Undergraduate students interested in the PK-4 option take general education courses and Entrance to Major (ETM) requirements typically during their first two years and apply to the program during their 4th semester. Once in the major, teacher candidates are able to take specific, majors-only coursework in Early Childhood, Language and Literacy, Mathematics, Science, and Social Studies Education. Across the entire program, teacher candidates also engage in three field experiences, which includes the culminating experience of student teaching. During student teaching, candidates are placed in a school setting for a semester or longer where they work closely with a student teaching supervisor and mentor teacher to gain extensive experience in teaching.  

Upon successful completion of all requirements for graduation, students receive a Bachelor of Science (B.S.) degree. For teacher certification, students must also meet all clearance and testing requirements specified by the Pennsylvania Department of Education.

The EECE program is a four-year undergraduate degree that requires 127 credits and leads to a Bachelor of Science (B.S.) in Elementary and Early Childhood Education (PK-4). Students typically take general education courses and meet Entrance to Major (ETM) requirements during their first two years and apply to the program during their 4th semester. The program also features specific approved courses so all requirements of the Pennsylvania Department of Education are met. 
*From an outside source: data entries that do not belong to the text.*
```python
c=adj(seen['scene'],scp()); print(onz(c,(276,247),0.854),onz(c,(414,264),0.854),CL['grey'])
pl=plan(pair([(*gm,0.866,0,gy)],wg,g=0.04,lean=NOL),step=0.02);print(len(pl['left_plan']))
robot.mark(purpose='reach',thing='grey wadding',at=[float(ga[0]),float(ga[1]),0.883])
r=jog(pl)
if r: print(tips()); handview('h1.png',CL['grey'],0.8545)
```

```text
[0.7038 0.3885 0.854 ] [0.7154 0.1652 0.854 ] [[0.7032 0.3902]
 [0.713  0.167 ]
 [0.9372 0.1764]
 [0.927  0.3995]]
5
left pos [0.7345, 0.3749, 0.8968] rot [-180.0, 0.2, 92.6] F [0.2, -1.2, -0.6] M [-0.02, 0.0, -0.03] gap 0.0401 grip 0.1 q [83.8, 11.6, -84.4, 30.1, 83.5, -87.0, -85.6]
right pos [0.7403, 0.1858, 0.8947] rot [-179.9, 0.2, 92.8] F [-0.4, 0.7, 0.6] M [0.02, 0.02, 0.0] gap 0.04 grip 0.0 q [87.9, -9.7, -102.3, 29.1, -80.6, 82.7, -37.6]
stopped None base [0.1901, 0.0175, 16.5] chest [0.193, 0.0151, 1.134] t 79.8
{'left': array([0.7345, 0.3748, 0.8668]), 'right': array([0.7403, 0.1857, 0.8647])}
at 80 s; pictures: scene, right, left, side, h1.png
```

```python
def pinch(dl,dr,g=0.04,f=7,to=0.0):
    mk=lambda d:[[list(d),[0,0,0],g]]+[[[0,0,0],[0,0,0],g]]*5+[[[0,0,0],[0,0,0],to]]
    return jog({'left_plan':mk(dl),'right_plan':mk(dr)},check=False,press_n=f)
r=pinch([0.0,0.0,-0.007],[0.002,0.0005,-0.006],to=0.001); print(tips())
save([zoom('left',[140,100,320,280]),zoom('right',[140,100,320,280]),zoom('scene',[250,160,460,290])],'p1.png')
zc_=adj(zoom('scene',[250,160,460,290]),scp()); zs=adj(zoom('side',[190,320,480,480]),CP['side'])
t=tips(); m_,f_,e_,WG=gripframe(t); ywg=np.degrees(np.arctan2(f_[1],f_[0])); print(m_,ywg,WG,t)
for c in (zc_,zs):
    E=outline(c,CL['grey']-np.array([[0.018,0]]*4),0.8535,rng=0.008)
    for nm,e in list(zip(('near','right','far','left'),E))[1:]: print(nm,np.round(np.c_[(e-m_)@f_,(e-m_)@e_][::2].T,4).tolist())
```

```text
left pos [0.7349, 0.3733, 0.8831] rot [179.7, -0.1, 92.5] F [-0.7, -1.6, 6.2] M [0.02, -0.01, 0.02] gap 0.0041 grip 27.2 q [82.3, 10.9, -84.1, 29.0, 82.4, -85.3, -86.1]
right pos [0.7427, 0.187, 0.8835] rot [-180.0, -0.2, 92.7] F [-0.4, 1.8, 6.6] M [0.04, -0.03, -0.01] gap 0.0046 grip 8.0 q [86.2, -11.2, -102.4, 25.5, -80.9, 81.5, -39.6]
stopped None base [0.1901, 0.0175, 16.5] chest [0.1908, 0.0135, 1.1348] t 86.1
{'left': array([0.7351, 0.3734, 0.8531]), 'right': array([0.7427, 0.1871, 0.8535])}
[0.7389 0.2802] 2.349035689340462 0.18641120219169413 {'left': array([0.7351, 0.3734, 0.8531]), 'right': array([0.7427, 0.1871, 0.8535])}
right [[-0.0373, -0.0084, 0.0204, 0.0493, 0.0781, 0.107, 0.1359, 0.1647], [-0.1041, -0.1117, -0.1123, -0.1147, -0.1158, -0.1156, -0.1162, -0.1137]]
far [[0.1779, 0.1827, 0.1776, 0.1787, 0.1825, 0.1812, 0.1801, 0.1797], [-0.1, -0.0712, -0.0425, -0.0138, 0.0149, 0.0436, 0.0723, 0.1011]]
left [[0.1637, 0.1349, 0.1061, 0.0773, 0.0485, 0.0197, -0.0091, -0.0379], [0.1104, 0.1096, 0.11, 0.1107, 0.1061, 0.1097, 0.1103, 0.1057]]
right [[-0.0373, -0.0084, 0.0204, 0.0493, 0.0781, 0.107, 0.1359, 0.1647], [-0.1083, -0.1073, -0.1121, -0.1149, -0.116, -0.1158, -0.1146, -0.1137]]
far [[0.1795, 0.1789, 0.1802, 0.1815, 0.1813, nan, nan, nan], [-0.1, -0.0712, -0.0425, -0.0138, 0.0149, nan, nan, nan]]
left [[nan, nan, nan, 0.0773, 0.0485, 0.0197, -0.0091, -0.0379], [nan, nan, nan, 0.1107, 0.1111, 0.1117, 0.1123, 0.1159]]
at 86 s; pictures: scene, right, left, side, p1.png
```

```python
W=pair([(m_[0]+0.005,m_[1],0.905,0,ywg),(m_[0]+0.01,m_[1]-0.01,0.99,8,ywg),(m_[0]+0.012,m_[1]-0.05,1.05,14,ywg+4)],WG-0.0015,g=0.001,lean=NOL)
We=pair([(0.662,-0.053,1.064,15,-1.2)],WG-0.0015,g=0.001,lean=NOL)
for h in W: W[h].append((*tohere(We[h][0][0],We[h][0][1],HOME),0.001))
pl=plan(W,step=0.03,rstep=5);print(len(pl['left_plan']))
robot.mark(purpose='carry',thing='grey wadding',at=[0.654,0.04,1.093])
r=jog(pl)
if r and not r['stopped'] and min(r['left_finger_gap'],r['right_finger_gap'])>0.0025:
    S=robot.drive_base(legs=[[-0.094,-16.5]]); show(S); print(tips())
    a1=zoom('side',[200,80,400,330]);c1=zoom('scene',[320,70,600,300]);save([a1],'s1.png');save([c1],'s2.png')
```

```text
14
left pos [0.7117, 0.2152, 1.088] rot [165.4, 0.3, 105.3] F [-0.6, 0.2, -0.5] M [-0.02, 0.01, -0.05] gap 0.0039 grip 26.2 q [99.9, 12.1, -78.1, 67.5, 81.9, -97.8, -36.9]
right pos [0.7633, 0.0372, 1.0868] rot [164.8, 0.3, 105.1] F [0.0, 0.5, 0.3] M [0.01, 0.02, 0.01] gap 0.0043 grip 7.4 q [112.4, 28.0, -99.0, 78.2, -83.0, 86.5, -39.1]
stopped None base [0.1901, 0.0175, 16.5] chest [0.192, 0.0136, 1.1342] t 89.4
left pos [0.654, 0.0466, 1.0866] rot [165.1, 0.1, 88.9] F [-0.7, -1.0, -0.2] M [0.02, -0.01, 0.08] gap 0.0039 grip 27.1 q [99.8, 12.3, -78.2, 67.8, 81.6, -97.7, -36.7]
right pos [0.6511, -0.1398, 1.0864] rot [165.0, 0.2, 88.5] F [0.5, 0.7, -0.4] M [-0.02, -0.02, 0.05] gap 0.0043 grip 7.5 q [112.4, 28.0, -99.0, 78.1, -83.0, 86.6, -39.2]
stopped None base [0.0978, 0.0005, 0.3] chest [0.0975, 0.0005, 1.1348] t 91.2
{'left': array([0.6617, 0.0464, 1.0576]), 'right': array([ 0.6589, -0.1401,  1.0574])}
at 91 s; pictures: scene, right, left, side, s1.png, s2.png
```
Throughout the program, you will have the opportunity to gain valuable classroom experience in formal field experiences. In your first or second year, you will participate in a supervised field experience of approximately 60 hours in a pre-school classroom. This experience is intended to introduce you to classroom observation and teaching as a career.  In your final year in the program, you will enroll in a pre-student field experience that is a part-time apprenticeship an elementary classroom and then transition to full-time student teaching the following semester.

Upon successful completion of all requirements for graduation, you will receive a Bachelor of Science (B.S.) degree in Elementary and Early Childhood Education (PK-4). For teacher certification, you must also meet all clearance and testing requirements specified by the Pennsylvania Department of Education. If you who plan to teach outside of Pennsylvania, you can have your credentials transferred to other states. 

Graduates have often been successful in securing teaching positions in public and private schools. Because school employers seek top quality teachers, graduates benefit from the excellent reputation of Penn State's teacher education programs.

The CEAED PK-4 option is recognized by the National Association for the Education of Young Children and is reviewed by the Pennsylvania Department of Education to ensure that all certificate requirements are being met.

Students participating in the PK-4 CEAED program have required courses as a part of their studies. Click here to see a listing of the different course blocks, prerequisites, and suggested courses to fulfill the program's requirements.

 

Want help creating your schedule or determining courses? Make an appointment with your adviser.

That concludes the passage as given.